2025年10月16日木曜日

もうひとつのハードクラシック

今年もツアーの出発が近づいてきた。
9月から10月半ばはコーチングや仕事、それに胃腸炎に罹って寝込んだりとあって、なかなか登れなかった。
おまけに天気まで微妙というダメ押しまでついて、なんだかいつになく岩での調整が出来ていない。
とはいえ、直前になってどうにか1本、良いクライミングができた。
登りに行ったのは、小川山のハードクラシックの代表格、流れ星(5.12d)。

9月23日、折角なけなしの代休を突っ込んで4連休にしたのに、土曜日は胃腸炎でダウン。
ほぼ丸一日寝込んで、お粥くらいしか口にできなかった。こんなのは久しぶり。
どうにか回復したものの、今度は酷い腰痛になって、結局登りに行けたのはこの日だけだった。
で、「フィンガージャムの刺激を入れようぜ」ということであさこさんとふたりで流れ星へ。
このルート、実は高校生のときに一度だけトライしたことがあった。
サル左衛門とふたりで足を運んだものの、まるでムーヴが出来ず、雨にも降られて散々だった。

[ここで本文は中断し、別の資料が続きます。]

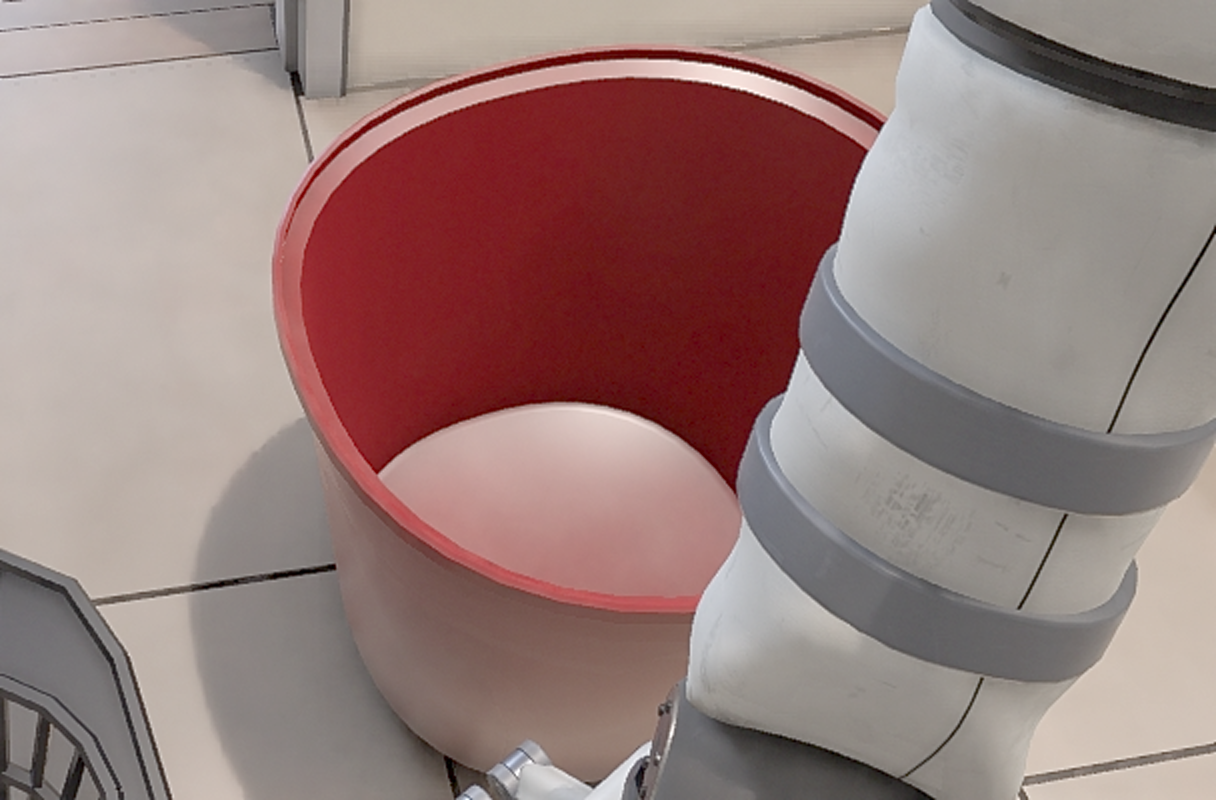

とりあえず近くの裏切り者クラック(5.10d)とオネスティー(5.11d)でアップ。
オネスティーはライン取りがよく分からず、かなり裏切り者寄りを登ってしまった。微妙なところ。
体は動いたので、さっそく本題の流れ星にトライ。
一度だけトライしたのが15年以上前のことでほぼ覚えていないし、そもそも出だししかトライしていないし、
コミネム先輩がオンサイトしているので、勇んでレトロフラッシュを狙ってみた。
(レトロフラッシュ:過去にトライして内容を忘れたルートを一撃することをこう呼ぶのだとか)
結果、核心になる出だしのボルダーセクションで撃沈。やられたー。
尖りまくっていた先輩に恐れおののきつつムーヴをバラしながらトップアウトした。
あさこさんと交代し、あさこさんもエイド交じりで抜けて、夕方になったのでこの日は終了。

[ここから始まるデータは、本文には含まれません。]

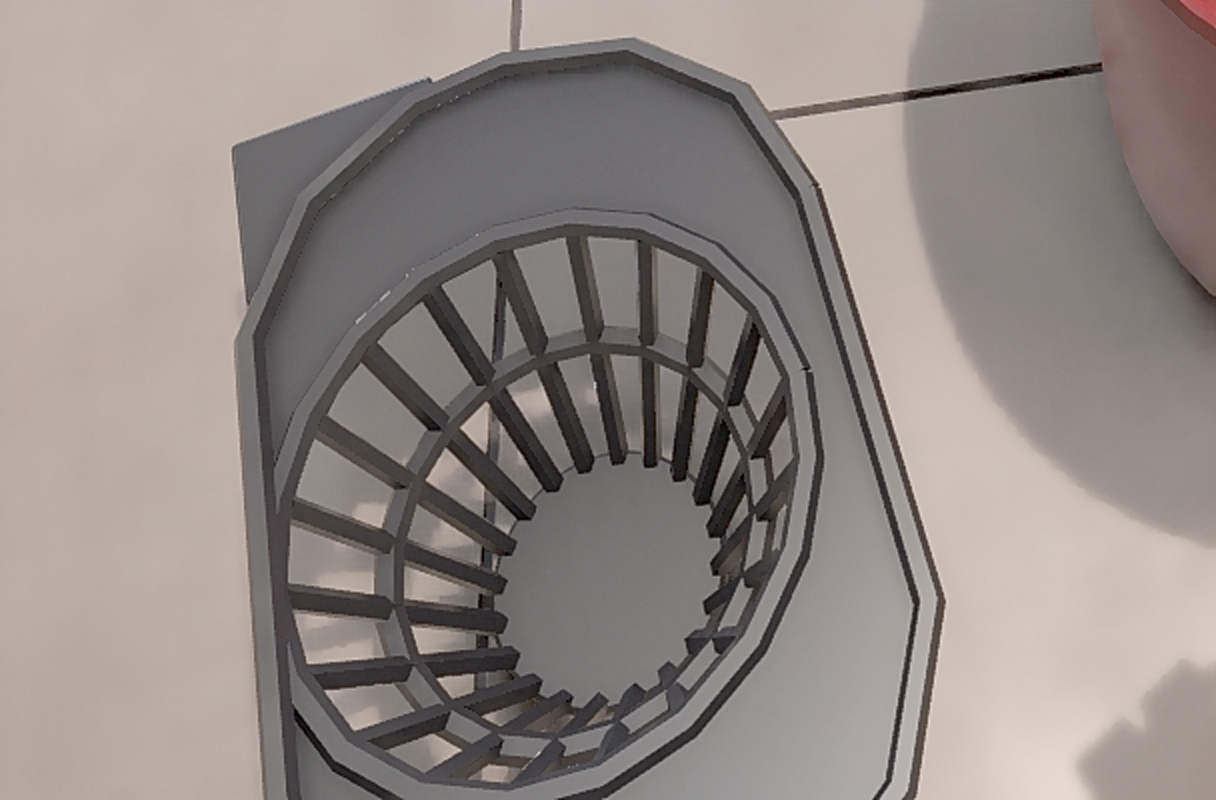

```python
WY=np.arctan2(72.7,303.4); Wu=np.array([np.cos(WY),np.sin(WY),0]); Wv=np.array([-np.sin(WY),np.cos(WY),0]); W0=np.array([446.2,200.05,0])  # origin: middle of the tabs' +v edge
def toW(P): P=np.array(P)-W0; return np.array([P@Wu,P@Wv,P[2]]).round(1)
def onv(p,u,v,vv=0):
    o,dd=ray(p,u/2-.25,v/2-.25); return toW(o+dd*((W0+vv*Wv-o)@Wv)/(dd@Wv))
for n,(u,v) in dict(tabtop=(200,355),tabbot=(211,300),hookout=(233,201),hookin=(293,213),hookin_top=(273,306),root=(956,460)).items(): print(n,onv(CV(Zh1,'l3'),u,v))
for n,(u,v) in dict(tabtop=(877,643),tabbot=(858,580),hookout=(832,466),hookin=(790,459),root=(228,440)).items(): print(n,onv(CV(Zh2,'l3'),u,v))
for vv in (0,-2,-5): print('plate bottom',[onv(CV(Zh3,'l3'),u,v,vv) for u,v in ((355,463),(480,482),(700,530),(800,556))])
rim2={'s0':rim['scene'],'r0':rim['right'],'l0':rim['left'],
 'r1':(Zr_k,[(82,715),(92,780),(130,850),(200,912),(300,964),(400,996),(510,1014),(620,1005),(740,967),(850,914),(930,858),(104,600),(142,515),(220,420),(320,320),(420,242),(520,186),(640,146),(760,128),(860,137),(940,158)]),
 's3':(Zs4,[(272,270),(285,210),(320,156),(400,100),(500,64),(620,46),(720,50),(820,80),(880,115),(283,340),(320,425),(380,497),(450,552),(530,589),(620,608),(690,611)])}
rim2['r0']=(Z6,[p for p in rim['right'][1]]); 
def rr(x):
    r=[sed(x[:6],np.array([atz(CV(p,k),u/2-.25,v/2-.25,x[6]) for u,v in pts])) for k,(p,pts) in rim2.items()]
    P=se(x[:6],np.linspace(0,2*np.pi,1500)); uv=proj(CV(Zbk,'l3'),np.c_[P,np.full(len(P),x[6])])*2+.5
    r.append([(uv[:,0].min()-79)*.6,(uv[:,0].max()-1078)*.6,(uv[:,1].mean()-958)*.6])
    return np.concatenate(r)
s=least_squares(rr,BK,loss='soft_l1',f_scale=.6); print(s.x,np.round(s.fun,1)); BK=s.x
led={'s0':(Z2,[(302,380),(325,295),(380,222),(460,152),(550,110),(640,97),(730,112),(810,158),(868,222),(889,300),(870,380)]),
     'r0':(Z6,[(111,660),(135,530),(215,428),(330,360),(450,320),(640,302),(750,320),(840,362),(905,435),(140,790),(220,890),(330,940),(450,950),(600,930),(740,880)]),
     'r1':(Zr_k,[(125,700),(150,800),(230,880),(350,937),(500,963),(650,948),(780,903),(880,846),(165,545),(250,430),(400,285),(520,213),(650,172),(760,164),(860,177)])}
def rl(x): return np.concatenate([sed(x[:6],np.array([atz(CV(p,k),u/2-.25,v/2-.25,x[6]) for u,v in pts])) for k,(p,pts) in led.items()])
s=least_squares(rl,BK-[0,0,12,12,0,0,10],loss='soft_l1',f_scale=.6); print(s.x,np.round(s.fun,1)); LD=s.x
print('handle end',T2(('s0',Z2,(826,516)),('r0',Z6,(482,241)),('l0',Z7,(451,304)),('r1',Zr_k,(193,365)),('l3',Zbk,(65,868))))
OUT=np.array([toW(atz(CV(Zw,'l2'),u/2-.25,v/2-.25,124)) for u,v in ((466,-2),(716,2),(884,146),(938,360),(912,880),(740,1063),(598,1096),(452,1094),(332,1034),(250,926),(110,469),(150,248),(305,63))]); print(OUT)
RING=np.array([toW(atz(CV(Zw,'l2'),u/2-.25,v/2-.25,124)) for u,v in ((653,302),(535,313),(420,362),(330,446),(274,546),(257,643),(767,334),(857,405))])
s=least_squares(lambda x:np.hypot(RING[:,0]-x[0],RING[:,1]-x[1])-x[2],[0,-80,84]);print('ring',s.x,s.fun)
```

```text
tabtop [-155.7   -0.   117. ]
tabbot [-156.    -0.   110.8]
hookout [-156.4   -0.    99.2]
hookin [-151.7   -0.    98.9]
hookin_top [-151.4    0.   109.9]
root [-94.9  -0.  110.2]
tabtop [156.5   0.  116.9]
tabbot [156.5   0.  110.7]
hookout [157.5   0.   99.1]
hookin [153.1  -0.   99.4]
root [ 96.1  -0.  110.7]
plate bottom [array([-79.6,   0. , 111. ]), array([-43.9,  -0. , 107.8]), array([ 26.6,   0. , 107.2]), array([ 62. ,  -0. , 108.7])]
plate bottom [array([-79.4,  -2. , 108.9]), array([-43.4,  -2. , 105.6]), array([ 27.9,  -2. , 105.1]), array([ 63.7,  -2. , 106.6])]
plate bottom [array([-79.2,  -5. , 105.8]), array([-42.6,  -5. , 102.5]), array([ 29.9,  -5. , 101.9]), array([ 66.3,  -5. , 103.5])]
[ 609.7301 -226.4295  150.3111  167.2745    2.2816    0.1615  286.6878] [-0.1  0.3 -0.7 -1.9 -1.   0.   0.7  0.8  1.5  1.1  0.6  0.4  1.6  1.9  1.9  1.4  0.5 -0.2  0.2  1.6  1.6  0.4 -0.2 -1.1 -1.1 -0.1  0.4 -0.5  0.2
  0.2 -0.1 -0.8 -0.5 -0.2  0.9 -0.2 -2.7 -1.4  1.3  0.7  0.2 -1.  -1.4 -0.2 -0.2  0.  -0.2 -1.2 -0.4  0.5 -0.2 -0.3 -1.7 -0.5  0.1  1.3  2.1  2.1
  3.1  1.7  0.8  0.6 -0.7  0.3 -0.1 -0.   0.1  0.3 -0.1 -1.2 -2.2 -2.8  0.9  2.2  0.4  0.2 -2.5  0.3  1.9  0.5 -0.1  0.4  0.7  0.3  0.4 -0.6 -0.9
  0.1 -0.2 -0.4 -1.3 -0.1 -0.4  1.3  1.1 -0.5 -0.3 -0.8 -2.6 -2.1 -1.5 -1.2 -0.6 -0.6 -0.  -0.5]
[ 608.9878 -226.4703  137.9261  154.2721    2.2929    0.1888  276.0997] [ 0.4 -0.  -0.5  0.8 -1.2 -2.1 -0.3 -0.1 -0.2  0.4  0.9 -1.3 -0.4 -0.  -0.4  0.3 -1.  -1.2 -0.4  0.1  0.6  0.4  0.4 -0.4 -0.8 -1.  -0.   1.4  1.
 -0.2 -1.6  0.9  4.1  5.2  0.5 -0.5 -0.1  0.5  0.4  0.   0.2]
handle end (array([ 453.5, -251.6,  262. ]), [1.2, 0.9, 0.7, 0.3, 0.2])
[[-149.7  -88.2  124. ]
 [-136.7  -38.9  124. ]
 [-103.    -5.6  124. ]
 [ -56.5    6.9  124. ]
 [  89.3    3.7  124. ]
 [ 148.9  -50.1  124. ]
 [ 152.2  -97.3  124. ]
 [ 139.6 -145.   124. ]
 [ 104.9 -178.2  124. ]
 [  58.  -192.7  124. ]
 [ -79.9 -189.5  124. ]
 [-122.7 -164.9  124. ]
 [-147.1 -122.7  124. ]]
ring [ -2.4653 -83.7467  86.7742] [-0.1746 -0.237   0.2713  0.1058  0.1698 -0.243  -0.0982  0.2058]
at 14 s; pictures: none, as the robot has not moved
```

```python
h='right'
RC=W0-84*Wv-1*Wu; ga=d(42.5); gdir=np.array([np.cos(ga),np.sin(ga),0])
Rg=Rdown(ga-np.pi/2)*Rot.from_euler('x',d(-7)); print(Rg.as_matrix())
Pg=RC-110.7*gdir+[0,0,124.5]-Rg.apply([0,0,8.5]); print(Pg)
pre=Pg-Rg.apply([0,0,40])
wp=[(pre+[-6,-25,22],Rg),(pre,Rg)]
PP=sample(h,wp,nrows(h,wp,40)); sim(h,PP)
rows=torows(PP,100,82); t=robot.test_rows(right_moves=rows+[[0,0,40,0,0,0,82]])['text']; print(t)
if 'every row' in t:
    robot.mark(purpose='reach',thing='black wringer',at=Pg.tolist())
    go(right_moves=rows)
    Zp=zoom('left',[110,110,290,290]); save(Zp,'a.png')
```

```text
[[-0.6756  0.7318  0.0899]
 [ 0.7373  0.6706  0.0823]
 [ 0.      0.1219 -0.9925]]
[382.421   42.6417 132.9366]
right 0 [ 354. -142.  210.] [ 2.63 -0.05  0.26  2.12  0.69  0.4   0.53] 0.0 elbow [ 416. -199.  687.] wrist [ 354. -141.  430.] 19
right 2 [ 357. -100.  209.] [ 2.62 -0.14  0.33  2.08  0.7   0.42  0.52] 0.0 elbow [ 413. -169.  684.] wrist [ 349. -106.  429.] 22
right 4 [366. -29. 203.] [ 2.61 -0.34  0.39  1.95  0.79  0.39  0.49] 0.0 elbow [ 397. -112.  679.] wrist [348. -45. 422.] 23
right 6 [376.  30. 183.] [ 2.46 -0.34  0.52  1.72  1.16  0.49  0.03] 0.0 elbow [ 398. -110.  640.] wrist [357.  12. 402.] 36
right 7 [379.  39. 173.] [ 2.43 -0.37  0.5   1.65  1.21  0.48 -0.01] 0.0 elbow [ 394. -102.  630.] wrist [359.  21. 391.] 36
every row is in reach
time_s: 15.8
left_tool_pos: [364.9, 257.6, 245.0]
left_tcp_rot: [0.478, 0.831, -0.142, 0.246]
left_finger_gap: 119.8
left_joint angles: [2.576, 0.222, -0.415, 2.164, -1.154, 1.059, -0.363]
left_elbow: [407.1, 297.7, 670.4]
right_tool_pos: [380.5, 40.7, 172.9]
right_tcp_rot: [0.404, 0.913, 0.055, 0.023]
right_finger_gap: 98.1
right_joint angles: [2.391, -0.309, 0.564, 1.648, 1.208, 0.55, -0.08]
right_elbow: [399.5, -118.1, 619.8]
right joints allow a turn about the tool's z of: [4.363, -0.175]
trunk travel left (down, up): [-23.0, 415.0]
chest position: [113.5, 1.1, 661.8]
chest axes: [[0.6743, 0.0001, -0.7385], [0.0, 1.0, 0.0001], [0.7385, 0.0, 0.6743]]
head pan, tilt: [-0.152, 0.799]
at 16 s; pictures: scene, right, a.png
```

しばらく経った10月12日、改めて流れ星に向かった。
ツアー前最後の週末で、本当なら3日間登りたかったが、土曜日は雨で登れず。
気を取り直して、日曜日に流れ星へ。道中にはきのこがボコボコ生えていて、秋の訪れを感じた。
裏切り者クラックはあまりそそられないので、タワーゼロのボルトルートを軽く登ってすぐ流れ星。
アップが不十分というのは分かりつつ、1回目から本気で繋げにかかる。
ボルダーセクションの最後の2手で体が剥がされて落ちた。
「そんなに甘くはないか」と反省しつつムーヴを修正して、あとはノーテンで抜けた。
あさこさんがトップアウトロープでムーヴを探りに行き、今回はムーヴを解決してトップアウト。

さて2トライ目。
1トライ目で修正したムーヴでフィンガージャムを決めやすくなり、落ち着いて足を運んで核心を突破。
そこから上もなかなか止まれないが、途中のハンドジャムで不完全ながらしっかりレスト。
夏の間の持久力トレーニングが功を奏したのか、多少のパンプでは動じなくなっていた。
後半の5.11程度のパートも気合を入れて走り切り、壁の傾斜が落ちたところでやっと口元が緩んだ。

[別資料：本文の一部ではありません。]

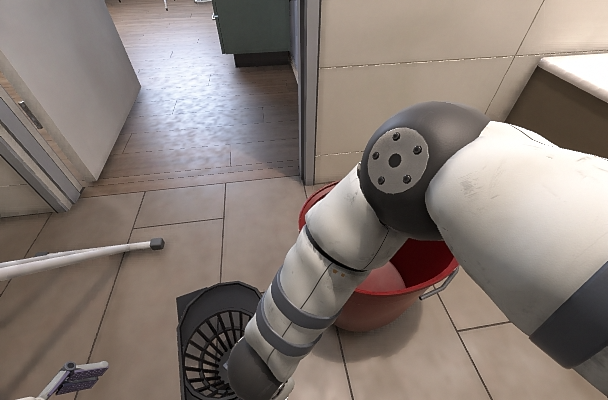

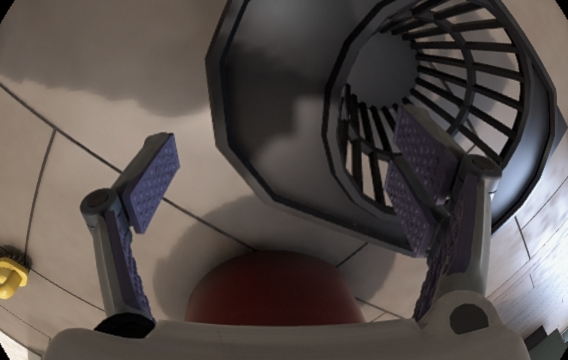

昔の1トライも含めると、合計で4トライ。今の自分なら、こんなところだろうか。
それにしても、しっかり難しいルートだった。
昨年ヨセミテで登ったCosmic Debrisよりはさすがに易しいけれど、それでも一瞬5.13の数字がよぎるくらい。
そして「クラックのすべてが味わえる」との前評判どおり、素晴らしいルートだった。
奥秩父ではこれよりも難しいクラックはファラオと不動の拳くらいしかないし(デイドリームは外れ値)、
その風格と内容の濃さをもって、この地のクラックの盟主に相応しいと思う。


最後にあさこさんがトップロープながらリードと見紛うほどの気迫の登りを見せて、終了。
下界は季節外れの高温だったらしいが、小川山の風は秋も本番という感じだった。



これにてツアー前のトレーニングおよび調整は終了。
今年もまたSalathe Wallに向かう時期がやってきた。
気づけばもう4回目のヨセミテ。今年こそは勝負できると信じて、地面を離れたい。

ヌメり手の定め

9月に入り、少しずつマシなコンディションで登れるようになってきた。
...と言いつつ、登れたのはたった数日。まあ登れなかった理由は多々あるのだが。

9/6 小川山 八幡岩新エリア周辺
あさこさんは北海道に出かけて不在だったので、コミネム先輩を誘って久々の小川山。
前日まで台風が来ていたので、乾きが良さそうなエリアということで最近人気の新エリアに行ってみた。
小川山としては少し長めのアプローチ(でも慣れればそうでもない?)を上がっていくと、流石に混んでいた。
それでもルートの本数もグレードの幅もあるので、退屈はしなかった。

アップで5.11の前半を登り、すでにカンカン照りのひじき(5.12c)もOS。
NPとのミックスでボルト間隔も遠めなのであまり人気はなさそうだったけれど、
やってみると使えそうで使えない溝をひたすら使っていく渋い面白さがあった。
次にすぐ右面の生ハム(5.13a)もやってみた。
5.12bだ、いやいや5.12cだ、とかいろいろ噂を聞いていたけれど、結構気合を入れてこれもOS。
実際ムーヴが分かれば5.12cくらいだろうか。グレードのことはさておいて、内容が結構多彩で面白かった。
裸で生ハムを味見するコミネム

コミネムが生ハムをべろべろ舐めまわすのをビレイして、それから少し離れたところにある涸沢5峰にも行ってみた。
北杜界隈の知り合いが大勢いた。なんだかLOKUBOKUに来たみたい。
ちょうど開いていたザ・ワールド(5.13a)をやってみる。
中間部のハング越えがいかにも核心という見た目。チョーク跡はあまりなかった。
生ハムよりもだいぶ慎重に登っていき、核心は一か八かのデッドを出したら止まり、
上部のスラブも急がず焦らず大事に足を拾って、これもOSできた。
ザ・ワールド

また八幡岩方面に戻って、コミネムが生ハムを完食(RP)。
薄暗くなる中、最後にエリアの看板ルートの時の輪(5.13a)をやった。
強度が高くムーヴも詰まっている中間の核心で撃沈して、それから1テンでギリギリ抜けた。
1日の疲れというよりも、単純に時の輪が生ハム、ザ・ワールドよりも難しい。
個人的な体感は、生ハムが5.12c、ザ・ワールドが5.12d、時の輪が5.13aという感じ。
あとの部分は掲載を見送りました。